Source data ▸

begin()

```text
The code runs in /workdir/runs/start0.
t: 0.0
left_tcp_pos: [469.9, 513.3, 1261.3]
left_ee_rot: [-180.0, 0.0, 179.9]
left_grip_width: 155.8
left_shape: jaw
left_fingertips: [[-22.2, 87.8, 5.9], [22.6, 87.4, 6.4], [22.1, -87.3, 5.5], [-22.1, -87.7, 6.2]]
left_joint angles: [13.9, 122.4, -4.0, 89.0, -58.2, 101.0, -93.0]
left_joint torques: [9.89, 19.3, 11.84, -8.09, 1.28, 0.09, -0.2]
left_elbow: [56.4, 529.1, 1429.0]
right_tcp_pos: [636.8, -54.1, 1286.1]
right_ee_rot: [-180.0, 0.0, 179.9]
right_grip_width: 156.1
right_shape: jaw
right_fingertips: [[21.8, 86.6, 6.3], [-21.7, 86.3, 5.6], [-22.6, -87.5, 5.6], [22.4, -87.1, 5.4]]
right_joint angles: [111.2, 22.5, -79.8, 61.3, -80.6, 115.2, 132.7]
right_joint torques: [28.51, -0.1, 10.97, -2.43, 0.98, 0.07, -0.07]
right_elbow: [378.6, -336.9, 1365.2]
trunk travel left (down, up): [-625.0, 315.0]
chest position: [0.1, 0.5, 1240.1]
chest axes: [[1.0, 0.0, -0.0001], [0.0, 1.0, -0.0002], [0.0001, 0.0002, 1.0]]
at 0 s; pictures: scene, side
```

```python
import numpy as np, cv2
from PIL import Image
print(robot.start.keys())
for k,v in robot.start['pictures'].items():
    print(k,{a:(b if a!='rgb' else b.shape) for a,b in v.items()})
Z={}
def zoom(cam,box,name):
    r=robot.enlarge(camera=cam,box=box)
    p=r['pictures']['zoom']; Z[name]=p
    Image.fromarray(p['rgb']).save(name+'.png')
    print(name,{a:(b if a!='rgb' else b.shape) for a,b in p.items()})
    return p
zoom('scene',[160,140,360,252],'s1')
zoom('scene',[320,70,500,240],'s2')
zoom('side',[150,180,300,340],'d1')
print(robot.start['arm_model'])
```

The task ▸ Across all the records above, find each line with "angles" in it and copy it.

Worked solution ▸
left_joint angles: [13.9, 122.4, -4.0, 89.0, -58.2, 101.0, -93.0]
right_joint angles: [111.2, 22.5, -79.8, 61.3, -80.6, 115.2, 132.7]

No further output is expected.